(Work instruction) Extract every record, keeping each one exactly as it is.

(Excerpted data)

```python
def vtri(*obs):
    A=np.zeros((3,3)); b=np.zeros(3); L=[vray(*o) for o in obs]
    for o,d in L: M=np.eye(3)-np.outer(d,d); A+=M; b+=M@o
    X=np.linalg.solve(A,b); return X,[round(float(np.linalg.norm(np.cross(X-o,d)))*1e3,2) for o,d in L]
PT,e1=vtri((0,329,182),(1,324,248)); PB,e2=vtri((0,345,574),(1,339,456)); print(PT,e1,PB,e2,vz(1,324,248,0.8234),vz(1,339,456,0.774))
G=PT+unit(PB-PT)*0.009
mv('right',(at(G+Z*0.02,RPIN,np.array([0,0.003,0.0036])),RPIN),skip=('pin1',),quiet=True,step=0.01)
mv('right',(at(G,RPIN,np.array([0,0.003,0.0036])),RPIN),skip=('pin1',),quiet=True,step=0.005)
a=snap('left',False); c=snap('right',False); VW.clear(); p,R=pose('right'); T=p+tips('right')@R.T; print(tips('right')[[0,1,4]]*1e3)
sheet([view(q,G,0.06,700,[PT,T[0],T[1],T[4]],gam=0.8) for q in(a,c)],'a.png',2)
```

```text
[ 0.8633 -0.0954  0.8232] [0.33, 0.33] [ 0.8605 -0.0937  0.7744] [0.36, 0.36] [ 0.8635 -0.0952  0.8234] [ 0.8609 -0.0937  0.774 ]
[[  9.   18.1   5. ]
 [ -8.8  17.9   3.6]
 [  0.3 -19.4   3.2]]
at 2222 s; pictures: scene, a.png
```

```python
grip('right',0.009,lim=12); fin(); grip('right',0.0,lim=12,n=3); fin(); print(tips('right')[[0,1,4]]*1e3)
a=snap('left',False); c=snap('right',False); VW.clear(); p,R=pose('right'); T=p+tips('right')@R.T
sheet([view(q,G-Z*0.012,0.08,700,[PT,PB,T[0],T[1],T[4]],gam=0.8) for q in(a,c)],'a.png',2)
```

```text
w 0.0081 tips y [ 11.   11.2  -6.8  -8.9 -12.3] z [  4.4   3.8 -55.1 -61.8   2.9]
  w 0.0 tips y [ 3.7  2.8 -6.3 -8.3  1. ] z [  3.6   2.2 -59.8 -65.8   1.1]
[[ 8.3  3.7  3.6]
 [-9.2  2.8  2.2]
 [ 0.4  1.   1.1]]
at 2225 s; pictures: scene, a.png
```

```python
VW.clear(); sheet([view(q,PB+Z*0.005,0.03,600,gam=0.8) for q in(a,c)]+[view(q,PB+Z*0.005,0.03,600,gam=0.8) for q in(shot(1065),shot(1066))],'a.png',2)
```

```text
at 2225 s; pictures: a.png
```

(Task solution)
```python
def vtri(*obs):
    A=np.zeros((3,3)); b=np.zeros(3); L=[vray(*o) for o in obs]
    for o,d in L: M=np.eye(3)-np.outer(d,d); A+=M; b+=M@o
    X=np.linalg.solve(A,b); return X,[round(float(np.linalg.norm(np.cross(X-o,d)))*1e3,2) for o,d in L]
PT,e1=vtri((0,329,182),(1,324,248)); PB,e2=vtri((0,345,574),(1,339,456)); print(PT,e1,PB,e2,vz(1,324,248,0.8234),vz(1,339,456,0.774))
G=PT+unit(PB-PT)*0.009
mv('right',(at(G+Z*0.02,RPIN,np.array([0,0.003,0.0036])),RPIN),skip=('pin1',),quiet=True,step=0.01)
mv('right',(at(G,RPIN,np.array([0,0.003,0.0036])),RPIN),skip=('pin1',),quiet=True,step=0.005)
a=snap('left',False); c=snap('right',False); VW.clear(); p,R=pose('right'); T=p+tips('right')@R.T; print(tips('right')[[0,1,4]]*1e3)
sheet([view(q,G,0.06,700,[PT,T[0],T[1],T[4]],gam=0.8) for q in(a,c)],'a.png',2)
```

```text
[ 0.8633 -0.0954  0.8232] [0.33, 0.33] [ 0.8605 -0.0937  0.7744] [0.36, 0.36] [ 0.8635 -0.0952  0.8234] [ 0.8609 -0.0937  0.774 ]
[[  9.   18.1   5. ]
 [ -8.8  17.9   3.6]
 [  0.3 -19.4   3.2]]
at 2222 s; pictures: scene, a.png
```

```python
grip('right',0.009,lim=12); fin(); grip('right',0.0,lim=12,n=3); fin(); print(tips('right')[[0,1,4]]*1e3)
a=snap('left',False); c=snap('right',False); VW.clear(); p,R=pose('right'); T=p+tips('right')@R.T
sheet([view(q,G-Z*0.012,0.08,700,[PT,PB,T[0],T[1],T[4]],gam=0.8) for q in(a,c)],'a.png',2)
```

```text
w 0.0081 tips y [ 11.   11.2  -6.8  -8.9 -12.3] z [  4.4   3.8 -55.1 -61.8   2.9]
  w 0.0 tips y [ 3.7  2.8 -6.3 -8.3  1. ] z [  3.6   2.2 -59.8 -65.8   1.1]
[[ 8.3  3.7  3.6]
 [-9.2  2.8  2.2]
 [ 0.4  1.   1.1]]
at 2225 s; pictures: scene, a.png
```

```python
VW.clear(); sheet([view(q,PB+Z*0.005,0.03,600,gam=0.8) for q in(a,c)]+[view(q,PB+Z*0.005,0.03,600,gam=0.8) for q in(shot(1065),shot(1066))],'a.png',2)
```

```text
at 2225 s; pictures: a.png
```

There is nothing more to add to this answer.